Il était coincé entre deux livres, dans un meuble au fond d'un grenier.
Il tenait dans la paume de la main et même si son apparence chétive semblait dire le contraire, ce livre avait l'air de pouvoir tenir debout sans s'effriter encore mille et une années, peut-être même plus, on ne sait jamais avec les contes.
L'odeur de papier jauni qui s'en échappait avait quelques chose de terriblement attirant, comme si le recueil souhait être ouvert, être lu, pour que jamais ne soit oublié son histoire.
La couverture quand à elle, d'un bleu profond, sans fin même, rappelait l'infini du ciel nocturne, l'espace dans lequel résident nombre d'entités divines. Douce comme un plumage, tendre comme la peau, la couverture incitait a souffler sur l'épaisse couche de poussière qui la recouvrait pour tenter de déchiffrer le titre.
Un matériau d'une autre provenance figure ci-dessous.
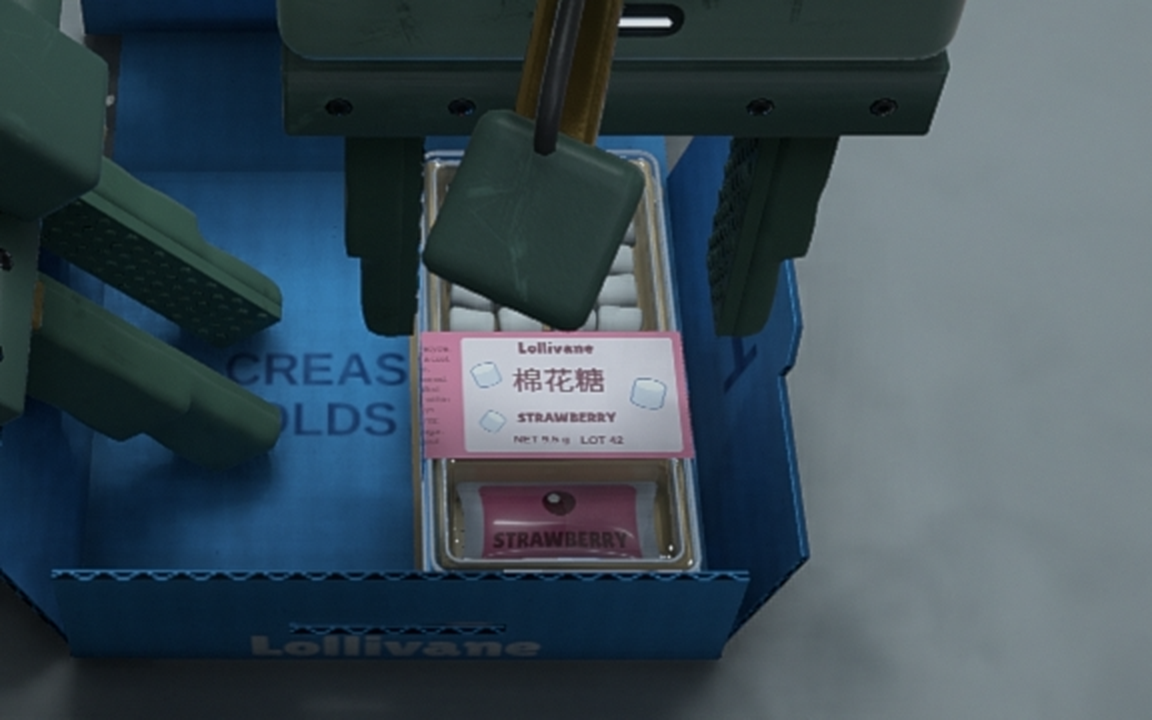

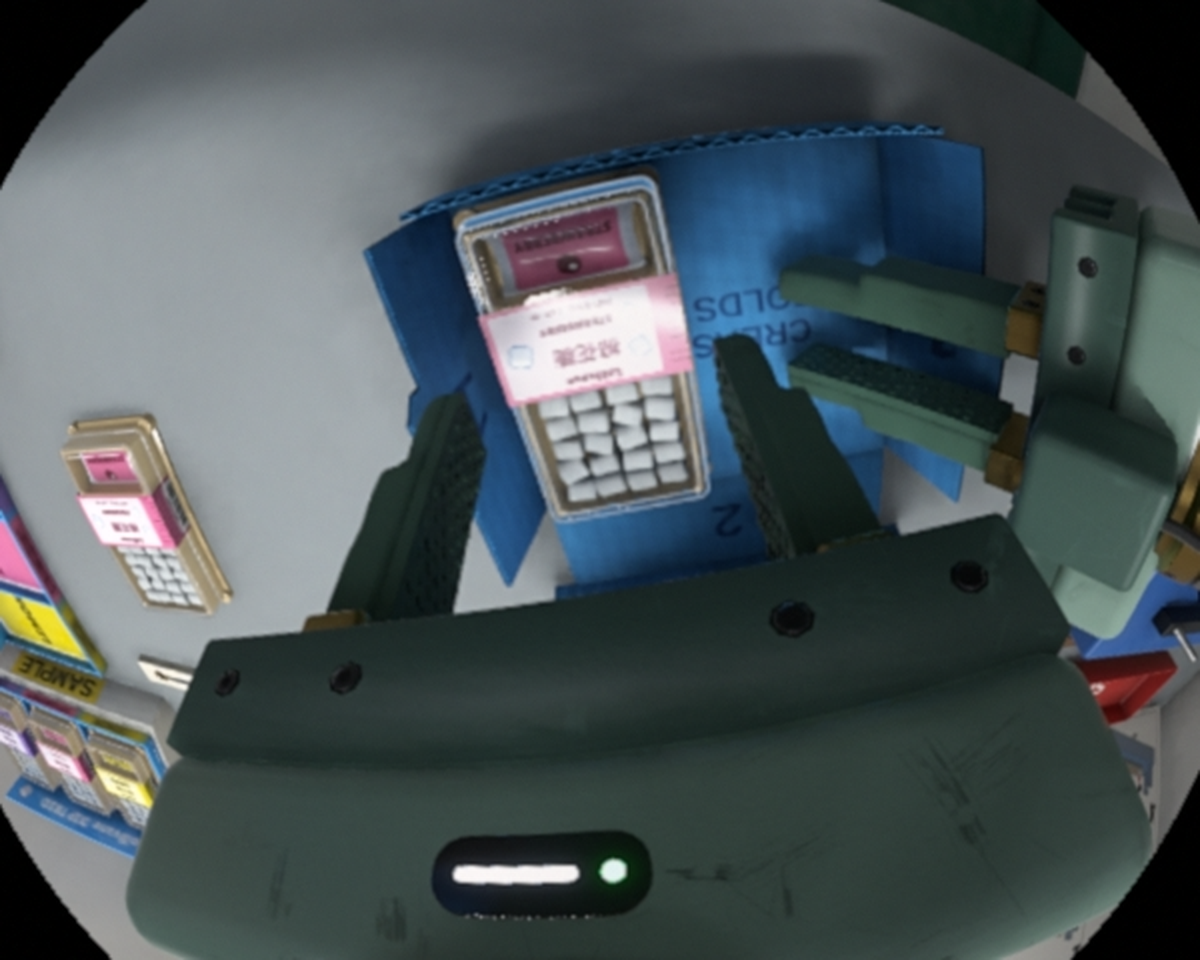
Une petite croix argentée, ou blanche, selon la luminosité, était gravé en son centre. Elle évoquait tour à tour un X, une étoile et la croix du seigneur, cela dépendait se l'angle sous lequel on la regardait.
La tranche rêche, taillée à même le bois d'un pommier, contrastait avec cette première de couverture simple. En laissant glisser le doigt le long de cette tranche, on sentait défiler sous la peau un motif complexe de striures et d'arabesques comme d'anciennes runes sacrées.
Et, en faisant défiler les pages à toutes allures, le livre faisait résonner une douce mélodie, ancien chant des temps oubliés. En ralentissant la cadence, on remarquait de petits gribouillis à l'encre dans la marge, des constellations entières retranscrites sur le papier comme de petites étoiles solitaires qui se serait perdues sur Terre.
Puis soudain, n'y tenant plus, on s'arrêtait au prologue, et déchiffrait avidement les lettres écrites à la main en une calligraphie complexe...
Petit bouquet de ronces ténébreuses et maussades qui renferme en son cœur quelques fleurs de l'Éden.
Chaque ronce en sa sève porte l'admiration pour ces mandalas conçus par le grand Architecte ; le long de leur tige les épines sont placées dans un intervalle se voulant toujours régulier avant d'être associées deux à deux sous l'aiguiseur, chaque binôme ayant un schéma tout tracé, de sorte qu'un œil vétéran puisse en contempler la correspondance au millimètre près.
On tombe quelquefois sur une tige vieillie ; les feuilles sont séchées et les pointes imparfaites. Quand on l'observe plus, on voit qu'un jardinier, débutant certainement, a cru bon d'y graver l'époque où elle venait d'être fraichement coupée.
Mais le fleuriste a vu dans leur rude nature une beauté mystique, un charme taciturne ; il les a donc unies en ce présent bouquet dont il voudrait prouver la parfaite harmonie en l'exposant ainsi à qui voudra le voir.